The cystic fibrosis transmembrane conductance regulator (CFTR) is a protein found within the phospholipid bilayer of epithelial cells along the apical surface [1]. This protein regulates salt transport and epithelial fluid secretion [1]. CFTR is an ABC transporter, meaning it requires ATP in order to regulate gating and conductance of anions, such as chloride (Cl) and bicarbonate (HCO3-) [[2], [3], [4], [5]]. Cystic fibrosis (CF) is caused by a genetic mutation within the DNA sequence which codes for the CFTR gene [6]. The most common mutation of the CFTR gene is ΔF508, which results in the protein becoming degraded before reaching the apical membrane [1,7]. The protein is targeted by ubiquitin-proteasome pathway which sends it to the proteasome for degradation [1]. The disease pathology is mainly due to a lack of Cl conductance, however, it is difficult to attribute all symptoms of CF solely to changes in Cl conductance [8,9].

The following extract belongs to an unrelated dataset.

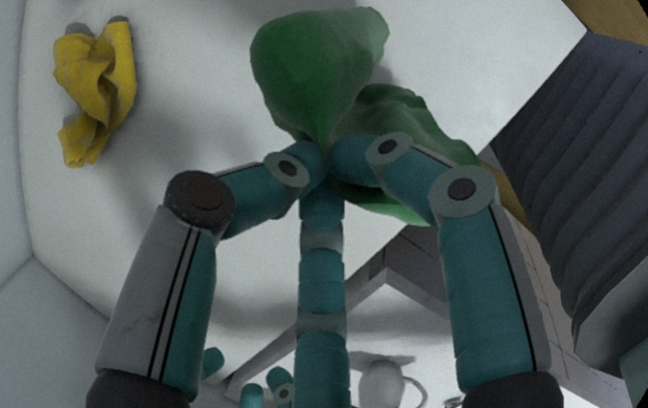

The aim of this study was to examine bicarbonate conductance through CFTR as well as investigate the “Muallem hypothesis” which proposed that CFTR is an anion exchanger (AE) [10]. Since mucins become viscous in lower pH this might be important given the classic manifestation of cystic fibrosis is thickened mucus that plugs the vas deferens (fertility), the pancreas (digestion), and the lungs (infections). The specific goals of this research were to examine the Cl channel conductance of CFTR expressed in stable cell lines, as well as examine the conditions necessary for CFTR-dependent HCO3 conductance to take place. The direct characterization of Cl conductance in these cell lines was accomplished through complete sample replacement iodide efflux experiments [11,12]. Examining the conditions necessary for CFTR dependent HCO3- conductance was achieved by tracking extracellular pH (pHo) through the use of a microphysiometer [[13], [14], [15]], a semiconductor-based instrument which detects the rate at which a cell acidifies its environment. Cells were perfused with physiological buffers containing various CFTR and AE activators and inhibitors and resulting changes in ion flux and pHo were dynamically monitored.

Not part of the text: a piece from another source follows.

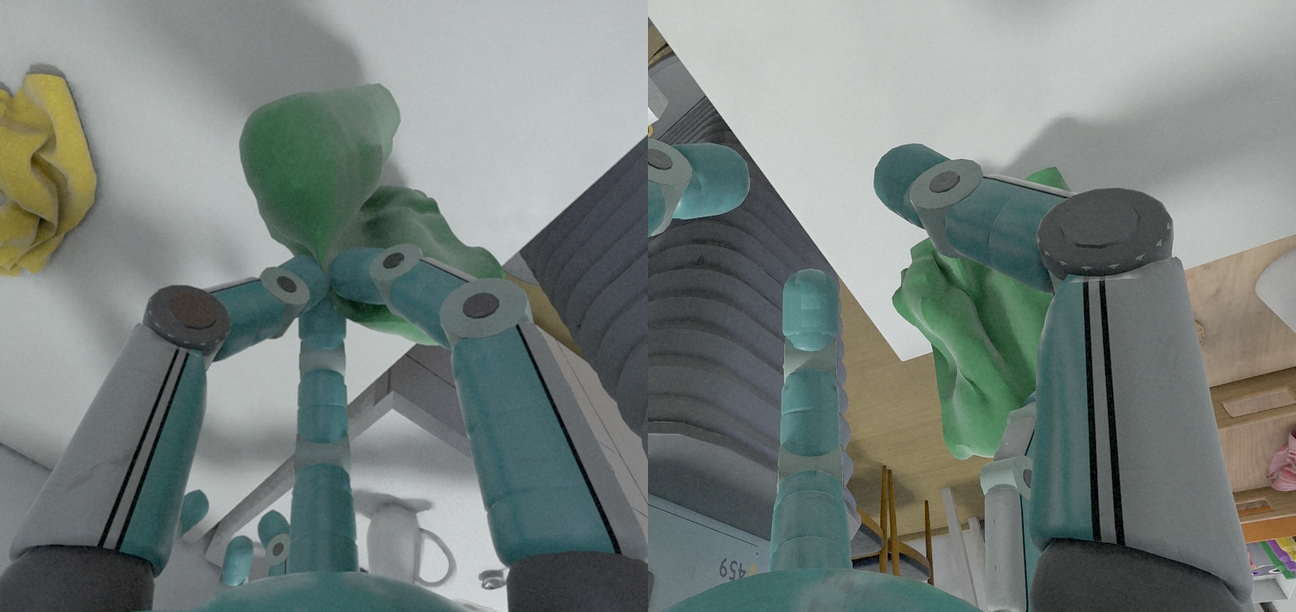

In testing the “Muallem hypothesis” we made the assumption that the channel and exchanger properties of CFTR were two separate entities and focused on three predictions proposed by the Muallem group [10]; 1) bicarbonate transport should be Cl-dependent and stimulated by forskolin; 2) glibenclamide (a known CFTR inhibitor) should stop efflux of chloride through the CFTR channel but should not prevent the action of CFTR as an exchanger; and 3) DIDS (an anion exchanger blocker) should effect and block bicarbonate movement through CFTR's anion exchanger in cells expressing CFTR.

2. Materials and methods

2.1. Cell culture

The cells used in this study were C127 mouse mammary epithelial control cells, cells stably expressing wild-type CFTR, and those expressing ΔF508-CFTR. These cells were obtained from Genzyme Corporation (Dr. Seng Cheng). These are stable cell lines that were either transfected with the BPV vector alone (bovine papilloma-based vector with neomycin resistant genes) or transfected with BPV vector containing either cDNA for wild-type CFTR (2WT2 cells) or ΔF508 CFTR (508–8 cells). C127 cell lines were grown in Dulbecco's Modified Eagles Medium (DMEM) containing 10% fetal bovine serum (FBS), 2 mM glutamine, 100 units/ml penicillin, and 10 μg/ml streptomycin.

2.2. Iodide efflux

I-125 efflux (substituted for Cl−) was measured using complete sample replacement with 30-sec intervals. Efflux buffer was (in mM): 10 HEPES; pH 7.4, 5.4 KCl, 1.8 CaC12, 1.0 NaH2PO4, 0.8 MgSO4, and 1 mg/ml glucose (either with 150.0 of NaCl or NaI). Protocol and efflux rate constants were generate as described by Venglarik et al., 1990 [12].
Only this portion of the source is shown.